Wednesday, May 2, 2007

The "60 E-Z Payments" Hint

Back from my May Day "strike" (and, hopefully, my writer's block) and there were several suggestions to my request for topics to discuss - I will take them up tomorrow. Today, I will deal with a subject that has been nagging at me for several weeks, after I visited a housewares store and to my amazement noticed that it had put items as cheap as $15-30 on the E-Z-Payment Plan: a buyer can make 60 monthly payments for such things as curling irons, no-stick pans, and ironing boards - at an added interest cost, of course. Imagine that! The payment obligation, low as it may be, is almost certain to outlast the useful life of the item. Not only that, but the way they do it is they charge the payments to a credit card every month. Unless the buyer pays the card bill in full every month, he/she incurs and compounds double interest charges. The cheap-o item will end up costing a bundle after 5 years. That's what I call maximum effect consumer finance...

After being shocked at the venal banality of merchants and banks (in for a pound, in for a penny...) my mind leapt to the those weird tangents it usually does and so I eventually came up with today's posting. Here's the conclusion, right up front:

We are going through the very zenith of free-market capitalism - what will follow won't be pretty unless we do something right quick.

The free-market system is based on ever growing consumption regulated by the triangular relationship between Supply-Demand-Price: we may fix up to two of those variables, but never all three.
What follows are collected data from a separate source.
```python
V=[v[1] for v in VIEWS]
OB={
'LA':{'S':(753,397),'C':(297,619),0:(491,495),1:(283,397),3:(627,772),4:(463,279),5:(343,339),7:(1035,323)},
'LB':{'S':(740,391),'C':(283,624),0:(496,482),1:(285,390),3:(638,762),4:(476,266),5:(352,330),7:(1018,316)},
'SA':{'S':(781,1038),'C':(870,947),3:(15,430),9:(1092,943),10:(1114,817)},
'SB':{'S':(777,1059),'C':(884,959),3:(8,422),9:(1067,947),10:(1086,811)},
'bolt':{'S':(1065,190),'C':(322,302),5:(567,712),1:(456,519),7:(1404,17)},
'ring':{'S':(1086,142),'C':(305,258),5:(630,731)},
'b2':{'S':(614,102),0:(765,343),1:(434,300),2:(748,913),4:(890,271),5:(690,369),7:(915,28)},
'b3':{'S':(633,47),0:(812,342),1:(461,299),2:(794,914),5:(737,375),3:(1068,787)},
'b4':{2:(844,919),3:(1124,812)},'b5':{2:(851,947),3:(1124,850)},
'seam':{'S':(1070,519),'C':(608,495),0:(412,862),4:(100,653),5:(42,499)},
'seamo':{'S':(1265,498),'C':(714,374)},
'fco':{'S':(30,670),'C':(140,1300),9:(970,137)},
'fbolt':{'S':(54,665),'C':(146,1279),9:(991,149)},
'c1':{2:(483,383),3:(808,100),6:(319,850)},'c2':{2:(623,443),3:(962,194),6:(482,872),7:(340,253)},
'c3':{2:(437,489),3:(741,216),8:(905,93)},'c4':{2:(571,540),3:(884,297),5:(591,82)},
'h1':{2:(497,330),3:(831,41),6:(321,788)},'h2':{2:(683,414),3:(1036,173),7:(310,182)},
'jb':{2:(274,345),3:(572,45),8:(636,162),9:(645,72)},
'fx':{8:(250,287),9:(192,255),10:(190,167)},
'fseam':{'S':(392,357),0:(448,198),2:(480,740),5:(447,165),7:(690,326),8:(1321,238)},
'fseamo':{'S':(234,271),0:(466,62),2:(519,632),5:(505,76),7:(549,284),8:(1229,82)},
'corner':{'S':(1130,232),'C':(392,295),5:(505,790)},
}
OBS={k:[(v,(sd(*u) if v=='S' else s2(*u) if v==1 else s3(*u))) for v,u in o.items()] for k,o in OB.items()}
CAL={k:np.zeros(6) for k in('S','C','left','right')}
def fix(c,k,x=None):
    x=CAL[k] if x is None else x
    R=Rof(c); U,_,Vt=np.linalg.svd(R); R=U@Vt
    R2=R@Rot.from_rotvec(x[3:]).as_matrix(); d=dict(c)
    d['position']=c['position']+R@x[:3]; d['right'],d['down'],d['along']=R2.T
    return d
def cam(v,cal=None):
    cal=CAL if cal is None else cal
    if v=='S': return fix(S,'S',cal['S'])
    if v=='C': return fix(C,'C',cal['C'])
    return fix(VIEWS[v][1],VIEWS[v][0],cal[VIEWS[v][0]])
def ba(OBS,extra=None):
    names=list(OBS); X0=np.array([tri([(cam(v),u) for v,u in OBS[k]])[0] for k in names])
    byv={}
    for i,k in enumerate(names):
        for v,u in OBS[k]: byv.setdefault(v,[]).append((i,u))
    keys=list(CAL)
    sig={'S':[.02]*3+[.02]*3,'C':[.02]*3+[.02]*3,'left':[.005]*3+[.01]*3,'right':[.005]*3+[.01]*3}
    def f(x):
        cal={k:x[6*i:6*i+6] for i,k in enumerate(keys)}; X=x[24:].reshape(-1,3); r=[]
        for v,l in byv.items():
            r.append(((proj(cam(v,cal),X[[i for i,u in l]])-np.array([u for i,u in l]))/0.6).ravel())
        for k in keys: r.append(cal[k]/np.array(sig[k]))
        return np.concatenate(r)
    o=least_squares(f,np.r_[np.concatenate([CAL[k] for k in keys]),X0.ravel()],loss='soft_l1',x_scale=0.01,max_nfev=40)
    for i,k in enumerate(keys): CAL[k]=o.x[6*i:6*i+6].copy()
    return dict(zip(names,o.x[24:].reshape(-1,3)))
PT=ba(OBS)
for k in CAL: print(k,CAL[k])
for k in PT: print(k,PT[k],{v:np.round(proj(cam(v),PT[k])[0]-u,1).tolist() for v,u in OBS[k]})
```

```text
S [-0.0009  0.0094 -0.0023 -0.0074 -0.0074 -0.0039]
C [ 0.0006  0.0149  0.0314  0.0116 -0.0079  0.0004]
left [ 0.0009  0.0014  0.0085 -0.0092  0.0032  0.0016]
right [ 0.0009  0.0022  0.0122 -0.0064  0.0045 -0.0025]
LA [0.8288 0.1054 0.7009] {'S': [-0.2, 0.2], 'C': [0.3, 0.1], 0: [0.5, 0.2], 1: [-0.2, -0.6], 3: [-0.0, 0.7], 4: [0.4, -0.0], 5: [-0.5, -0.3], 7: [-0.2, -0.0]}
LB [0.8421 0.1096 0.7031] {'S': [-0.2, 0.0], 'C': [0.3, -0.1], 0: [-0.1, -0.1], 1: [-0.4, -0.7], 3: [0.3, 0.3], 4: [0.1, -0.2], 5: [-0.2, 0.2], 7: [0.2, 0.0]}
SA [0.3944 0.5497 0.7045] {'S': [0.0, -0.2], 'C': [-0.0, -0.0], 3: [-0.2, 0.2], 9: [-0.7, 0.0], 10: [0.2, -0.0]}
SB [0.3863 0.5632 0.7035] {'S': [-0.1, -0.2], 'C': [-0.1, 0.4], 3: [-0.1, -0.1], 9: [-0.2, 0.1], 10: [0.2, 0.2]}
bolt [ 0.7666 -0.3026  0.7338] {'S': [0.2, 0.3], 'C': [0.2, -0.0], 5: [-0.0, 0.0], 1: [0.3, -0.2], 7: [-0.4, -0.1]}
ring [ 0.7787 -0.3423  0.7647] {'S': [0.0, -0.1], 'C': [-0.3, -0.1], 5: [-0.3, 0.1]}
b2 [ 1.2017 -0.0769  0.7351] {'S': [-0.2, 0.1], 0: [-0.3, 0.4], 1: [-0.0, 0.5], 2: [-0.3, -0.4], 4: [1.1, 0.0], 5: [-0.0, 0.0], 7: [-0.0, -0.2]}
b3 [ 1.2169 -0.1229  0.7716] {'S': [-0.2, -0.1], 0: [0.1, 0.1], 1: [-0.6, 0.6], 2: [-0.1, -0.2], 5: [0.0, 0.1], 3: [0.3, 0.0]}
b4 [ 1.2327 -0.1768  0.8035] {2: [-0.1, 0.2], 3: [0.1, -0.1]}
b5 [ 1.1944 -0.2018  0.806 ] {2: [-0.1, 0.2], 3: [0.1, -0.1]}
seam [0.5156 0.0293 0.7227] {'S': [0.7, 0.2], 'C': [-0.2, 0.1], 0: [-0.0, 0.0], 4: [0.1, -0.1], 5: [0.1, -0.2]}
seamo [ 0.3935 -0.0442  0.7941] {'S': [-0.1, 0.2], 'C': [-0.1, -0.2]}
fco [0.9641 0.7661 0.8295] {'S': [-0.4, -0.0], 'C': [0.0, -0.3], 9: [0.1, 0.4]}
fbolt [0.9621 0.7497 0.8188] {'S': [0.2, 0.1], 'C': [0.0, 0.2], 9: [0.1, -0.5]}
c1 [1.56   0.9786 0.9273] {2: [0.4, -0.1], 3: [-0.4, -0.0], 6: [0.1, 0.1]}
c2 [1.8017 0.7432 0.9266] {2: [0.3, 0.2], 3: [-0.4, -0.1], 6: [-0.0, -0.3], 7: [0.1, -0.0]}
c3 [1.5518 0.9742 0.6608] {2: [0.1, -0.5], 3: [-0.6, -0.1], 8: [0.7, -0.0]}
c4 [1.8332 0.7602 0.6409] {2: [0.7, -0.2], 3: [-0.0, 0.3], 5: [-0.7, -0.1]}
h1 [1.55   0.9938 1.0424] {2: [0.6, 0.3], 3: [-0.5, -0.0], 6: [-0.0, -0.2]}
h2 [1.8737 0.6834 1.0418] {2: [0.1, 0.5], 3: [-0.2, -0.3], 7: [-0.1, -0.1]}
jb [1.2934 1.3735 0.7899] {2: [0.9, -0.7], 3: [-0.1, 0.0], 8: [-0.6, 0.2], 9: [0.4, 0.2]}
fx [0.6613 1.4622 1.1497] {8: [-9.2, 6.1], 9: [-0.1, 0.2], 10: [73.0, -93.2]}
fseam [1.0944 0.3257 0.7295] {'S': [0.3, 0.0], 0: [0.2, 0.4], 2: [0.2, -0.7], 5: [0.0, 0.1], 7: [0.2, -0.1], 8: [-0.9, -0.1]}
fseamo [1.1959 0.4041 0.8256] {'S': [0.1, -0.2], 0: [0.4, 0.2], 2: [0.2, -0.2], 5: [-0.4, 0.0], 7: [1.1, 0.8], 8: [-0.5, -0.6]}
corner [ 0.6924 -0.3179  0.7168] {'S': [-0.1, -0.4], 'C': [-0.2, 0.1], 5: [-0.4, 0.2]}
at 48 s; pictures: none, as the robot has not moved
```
So, what happens if the supply of essential goods goes into permanent decline? I define permanent decline as the condition where no matter how much you pay for a good, its total supply never increases but keeps inexorably decreasing with time. One common example is Peak Oil, but we may also think of food, metals, clean air and water, habitable land with temperate climatic conditions, etc.

It is obvious, to me at least, that orthodox free-market economics would go completely out of the window, since higher price signals simply won't create more supply. Out will also go fiat currency monetary policy, the basics of debt finance, pension accounting and a host of other modern-era economic principles we currently take for granted. Without preventive, enlightened intervention we may end up with a stagnant, command socio-economic system, something I call "medieval economics".

Naturally, I am not the only one thinking along those lines. Dozens of economists and thinkers have previously grappled with this idea (e.g. "The Limits to Growth", from the Club of Rome in 1972). You may also know that, as recently as the late 19th-early 20th centuries, the correlation between "growth" and "stability" was inverted, as could be seen in the relationship between stocks (growth) and bonds (stability). Price/earnings ratios were then extremely low (5-6x), whilst interest rates were tiny: stability and certainty of income were prized above all - not because people were "risk averse", but simply because there was little "growth" to be had by investing in company shares.

You may ask, "what does 60 E-Z payments for frying pans have to do with permanent supply declines?" As I said, my mind goes on tangents so I will try to explain my mental leapfrogs... If it takes a 60-month double loan for people to buy a cheap $20 item, then cash on hand is in short supply. Unencumbered cash (i.e. not from borrowing) is an excellent measurement of how much can be consumed right here, right now. Therefore, the current Price/Supply relationship for goods is such that Demand can only be covered by borrowing at ridiculous 60- month terms. And if that holds for frying pans, it also points to supply problems for more day-to-day, essential goods.

What can replace our free-market economics, if not a medieval throw-back? If we are smart, we should be thinking of regulated consumption and social cohesion, the very antithesis of the unrestrained free-market individualism that is in apotheosis right now.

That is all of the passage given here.